Wednesday, 11 March 2009

Bum Ass

Last week I tore a strip off some teenage lads in a public swimming pool (a swimming pool, yes, although not as you know them; Aberdeen’s public swimming pools are 1C away from ice rinks). My Victor Meldewesque admonishing was in response to extreme swearing in front of my kids.

“Hoy there!” I said shouting a phrase that is universally only used when chastising teenagers, ”That’s enough of that!” (ditto), “Not in front of wee kids, eh?”

The effing and jeffing momentarily stopped and later, as the boys were being turfed out of the pool by similarly aged attendants for stabbing small children with metal forks that they had secreted in their Speedos (true!), I smirked in their direction with a “that’ll learn ya!” self satisfied smirk. They hadn’t seen me get out of the glorious Mini, so my paintwork couldn’t be associated with me and my middle-aged finger waving ways.

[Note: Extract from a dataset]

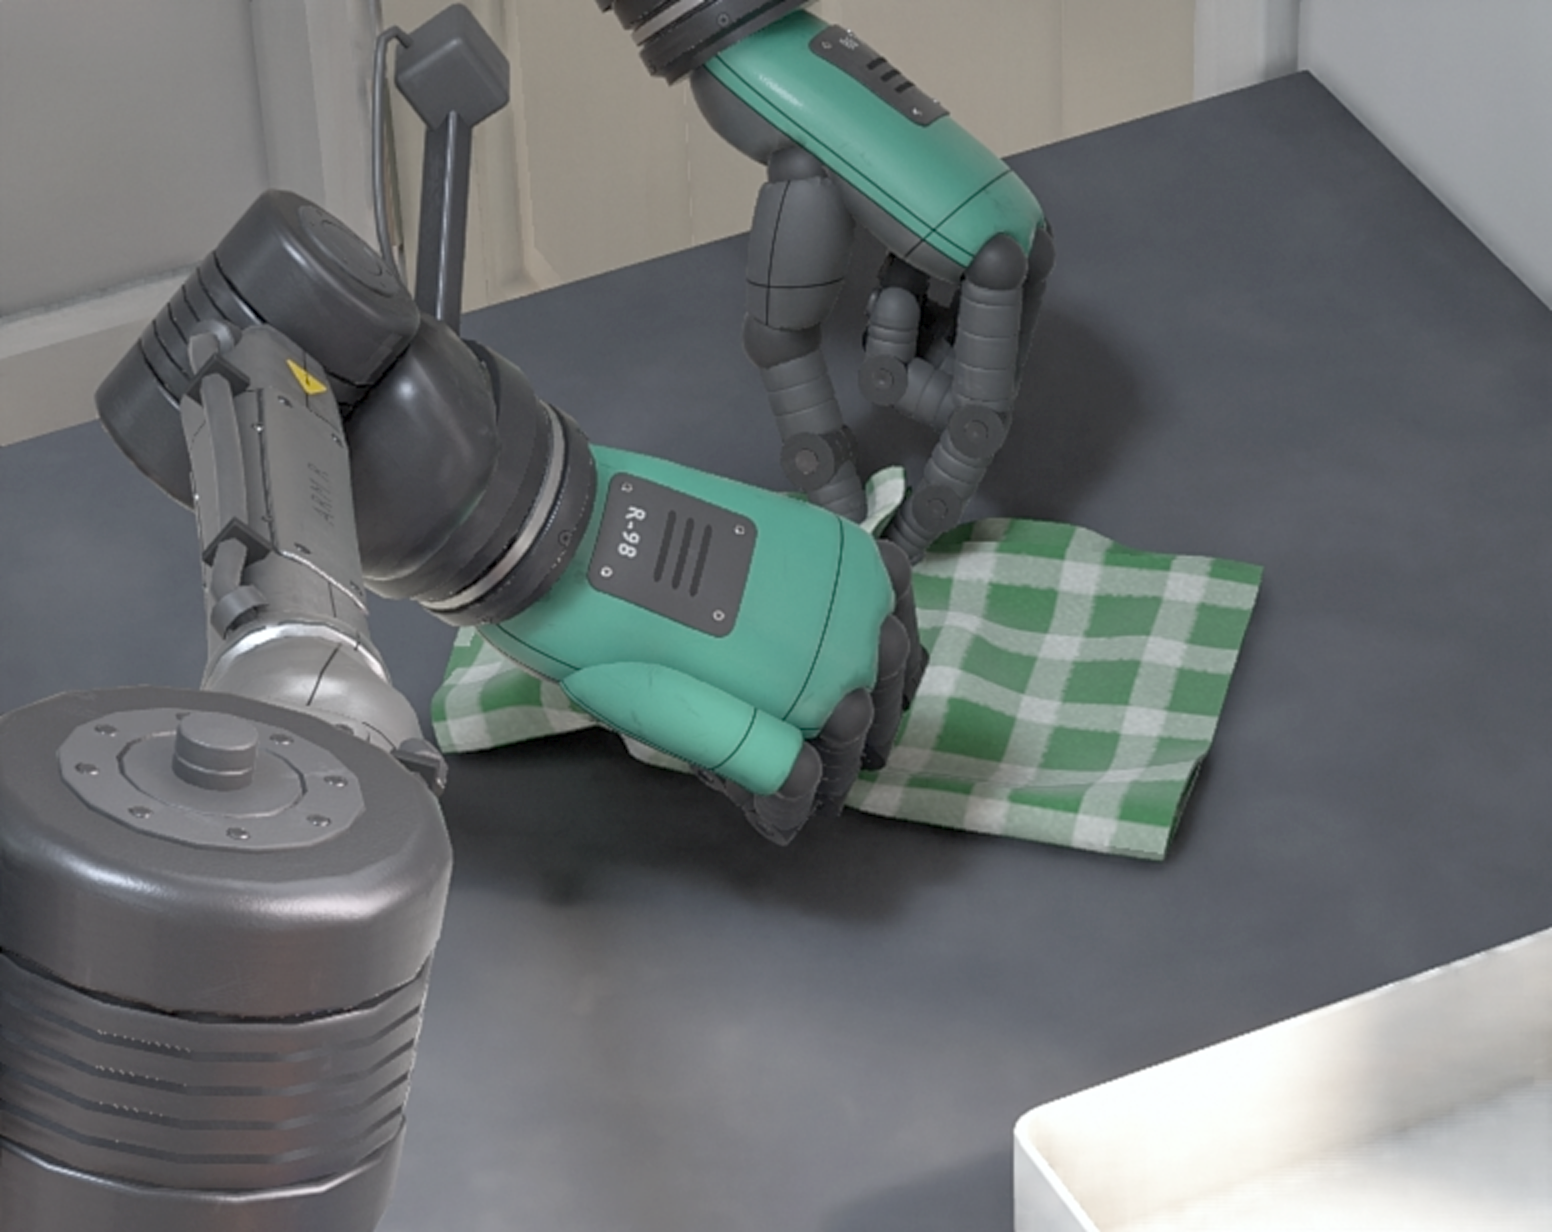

Later, I was telling the story to a friend and I realised that my kids and their associates have come out with their own choice phrases on their own, and didn't need any coaching from teenagers. Some of it possibly in response to hearing other family members (not me, just my Mum and my husband*)slip the odd colourful phrase out.

Here’s some absolute beauties:

Junior Misssy

Situation: On being assaulted by a jumping Black Menace whilst sat on the sofa minding her own business.

Phrase: “Fuxsake Sonny!! Get down!”

That was last year. I blame her father.

Darling Curly Niece

Situation: Called her Dad this a couple of weeks ago in a fit of rage.

Phrase: “You hairy bum-ass. You worm licking bum-ass!”**


My two year old (but now 10 year old) toddling son shouted “Bloody flies!” as a bluebottle bombed its way into the kitchen one summer; a hall mark catchphrase of his dishtowel wielding gran.

Jnr. Misssy's chum

Then last week, I asked my daughter’s friend why they didn’t have their Jack Russell anymore. “Because he’s a complete pain in the arse,” she said very matter or factly, like she was discussing a canine medical condition.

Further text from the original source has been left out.